The enterprises that win the AI automation race won't be the ones that bet on the right platform. They'll be the ones that bet on architecture—choosing independent, cross-platform, SOP-driven AI agents that work with what they already have, rather than forcing them into a walled garden they'll pay to escape later.
Three acquisitions have already happened. The next one could be yours. Choose independence while you still can.
Ready to see what cross-platform, SOP-driven AI automation looks like in practice?
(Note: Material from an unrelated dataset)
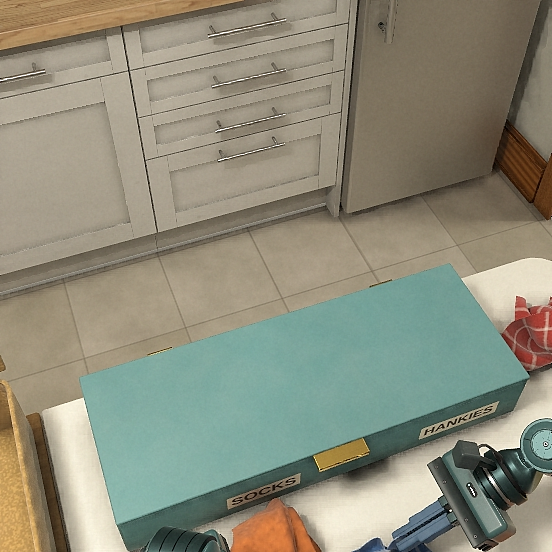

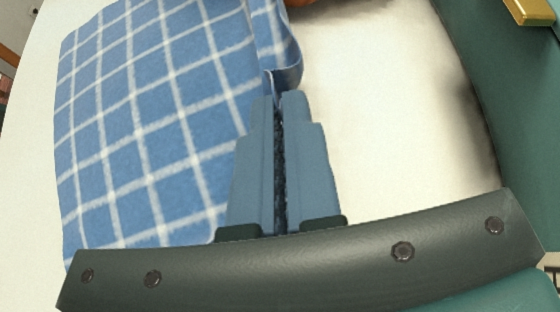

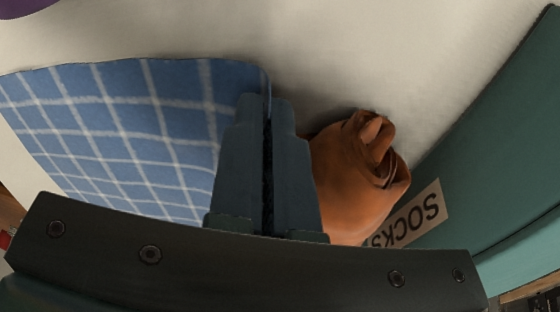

Book a demo to see how CorePiper handles end-to-end workflows across Salesforce, Jira, Zendesk, and your carrier portals—no walled gardens required.
Frequently Asked Questions
What does "independent AI agent platform" mean?
An independent AI agent platform is one that isn't owned by or structurally tied to any single enterprise software platform (CRM, ITSM, helpdesk). It sits between your existing tools and orchestrates workflows across all of them, treating every connected system as a first-class citizen. Independence means your AI agents work for your operations, not for a platform's ecosystem strategy.
Why are AI agent companies getting acquired?
AI agent companies represent the "intelligence layer" on top of enterprise platforms—and platform companies want to own that layer. By acquiring independent AI companies, platform vendors can turn a competitive threat (AI agents that work across platforms) into a competitive moat (AI agents that only work inside their platform). The financial incentive is clear: AI agents drive platform adoption and increase switching costs.
Is the Moveworks acquisition by ServiceNow a problem for non-ServiceNow customers?
Yes. ServiceNow acquired Moveworks to strengthen its own agentic AI capabilities, not to maintain a thriving cross-platform AI assistant. Non-ServiceNow customers should expect diminishing investment in non-ServiceNow integrations, potential pricing changes, and reduced strategic attention. The DOJ's antitrust investigation itself signals competitive concerns.
What is SOP portability and why does it matter?
SOP portability means your standard operating procedures—the rules and workflows that govern how your AI agents behave—aren't locked into a specific platform's format or architecture. If you switch helpdesk tools or CRM platforms, your SOPs move with you. Without SOP portability, changing platforms means rebuilding your entire automation layer from scratch.
How do I evaluate whether an AI agent platform will stay independent?
Look at four signals: (1) ownership structure—is the company independent or subsidiary? (2) Integration parity—do all connected systems get equal investment? (3) Pricing model—does it incentivize cross-platform use or platform lock-in? (4) Contractual commitments—will the vendor guarantee standalone product investment and cross-platform support in writing?